Knaths's inaugural show in 1947 at the Paul Rosenberg Gallery was seen by one critic to be one of the ten best exhibitions of the year. In 1950 his painting Basket Bouquet won first prize in the Metropolitan Museum "American Painting Today" competition. This prize cemented his reputation as one of America's leading modernists and also marked the beginning of what would become a gradual falling off of interest in his work.
The "American Painting Today" competition touched off a rebellion by the new generation of New York painters. Calling themselves The Irascibles, a group of abstract expressionists wrote a protest complaining that the jury was hostile to the "advanced art" that they produced. The signatories were the most prominent members of what would come to be called the New York School, men such as Adolph Gottlieb, Robert Motherwell, Clyfford Still, Ad Reinhardt, Jackson Pollock, and Willem de Kooning. The protest of the young painters can be seen in retrospect as a turning point in Knaths's career. During the 1950s, as abstract expressionism gained favor, his work gradually lost popularity. The transition cannot have been unexpected but there was an irony in the fact that when he was a young painter Knaths too rebelled against what he saw as the biases of traditionalist juries. In time, when compared to the abstract expressionists, he began to seem conservative, a pathfinder rather than an innovator. One critic said Knaths did not then aim to break new ground but rather to "define the guiding limits within which modern painting must proceed in order to reach it."
This is not to say that he stopped working. He continued to work, to show, to sell, and to accrue honors.
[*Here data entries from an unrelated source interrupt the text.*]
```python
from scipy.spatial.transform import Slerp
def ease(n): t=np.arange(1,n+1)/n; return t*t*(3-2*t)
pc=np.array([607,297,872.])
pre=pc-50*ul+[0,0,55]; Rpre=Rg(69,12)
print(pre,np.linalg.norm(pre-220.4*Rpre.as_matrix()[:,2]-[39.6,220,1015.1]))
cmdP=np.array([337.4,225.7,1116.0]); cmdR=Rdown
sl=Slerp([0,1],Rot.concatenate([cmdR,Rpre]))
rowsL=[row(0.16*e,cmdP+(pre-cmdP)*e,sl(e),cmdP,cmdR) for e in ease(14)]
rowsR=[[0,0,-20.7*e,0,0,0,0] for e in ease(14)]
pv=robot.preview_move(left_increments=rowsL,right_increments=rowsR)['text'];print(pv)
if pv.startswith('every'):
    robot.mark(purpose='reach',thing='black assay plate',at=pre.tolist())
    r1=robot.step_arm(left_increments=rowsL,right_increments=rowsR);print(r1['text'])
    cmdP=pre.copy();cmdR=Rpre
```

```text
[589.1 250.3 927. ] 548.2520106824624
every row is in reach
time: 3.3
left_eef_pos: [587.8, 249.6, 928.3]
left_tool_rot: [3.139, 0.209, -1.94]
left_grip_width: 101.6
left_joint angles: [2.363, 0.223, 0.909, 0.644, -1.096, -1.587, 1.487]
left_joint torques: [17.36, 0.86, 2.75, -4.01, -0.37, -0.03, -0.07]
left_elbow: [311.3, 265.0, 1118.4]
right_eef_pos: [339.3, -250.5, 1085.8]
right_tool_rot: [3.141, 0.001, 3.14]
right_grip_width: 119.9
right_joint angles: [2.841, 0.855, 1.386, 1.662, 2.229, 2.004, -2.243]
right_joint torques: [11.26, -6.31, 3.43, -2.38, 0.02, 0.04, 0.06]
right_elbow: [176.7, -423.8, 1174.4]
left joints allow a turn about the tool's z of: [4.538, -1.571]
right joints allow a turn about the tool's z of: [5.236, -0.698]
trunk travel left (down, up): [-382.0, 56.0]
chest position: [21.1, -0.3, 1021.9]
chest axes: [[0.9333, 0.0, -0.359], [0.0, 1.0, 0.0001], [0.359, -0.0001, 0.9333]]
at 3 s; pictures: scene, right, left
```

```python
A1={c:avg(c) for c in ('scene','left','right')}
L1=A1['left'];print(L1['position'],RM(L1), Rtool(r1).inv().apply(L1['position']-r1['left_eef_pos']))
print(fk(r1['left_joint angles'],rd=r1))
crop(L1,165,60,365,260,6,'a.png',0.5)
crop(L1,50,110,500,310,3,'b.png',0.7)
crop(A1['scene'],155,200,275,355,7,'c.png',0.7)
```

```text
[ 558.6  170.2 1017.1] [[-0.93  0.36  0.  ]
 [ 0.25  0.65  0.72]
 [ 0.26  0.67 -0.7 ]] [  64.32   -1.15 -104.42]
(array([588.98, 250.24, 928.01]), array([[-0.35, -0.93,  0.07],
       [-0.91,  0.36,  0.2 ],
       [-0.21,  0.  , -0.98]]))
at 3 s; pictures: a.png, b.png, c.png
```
If he cared at all about his possible displacement by the new movement in the New York art world, he did not show it. In an interview he gave at the time he received the award he made no complaint about the protest but only suggested that the artists might have submitted their work to the jury and protested only if it were not accepted. In another interview, given two years later, he said, mildly, that too many artists "aren't willing to work for the final harmony of relationships." He believed they worked too quickly and lacked a habit of critical reflection. On their part the abstract expressionists seem not to have stereotyped Knaths's work as staid and conservative. Barnett Newman, one of the men who signed the 1950 protest letter, felt that it was like the work of Adolph Gottlieb and Mark Rothko in having an intensity of feeling and emotional impact. Of the three he wrote "These artists are doing what seems impossible, expressing feelings and thoughts with abstract forms and flat space." There remained an excellent market for Knaths's paintings during the remainder of his life and, at his death, the works left in his estate commanded relatively high prices.
Knaths died on March 9, 1971, in Cape Cod Hospital in Hyannis, Massachusetts, after a brief illness. Before entering the hospital he was still living in the house he had built in Provincetown and his widow, Helen, continued to live there the remainder of her life.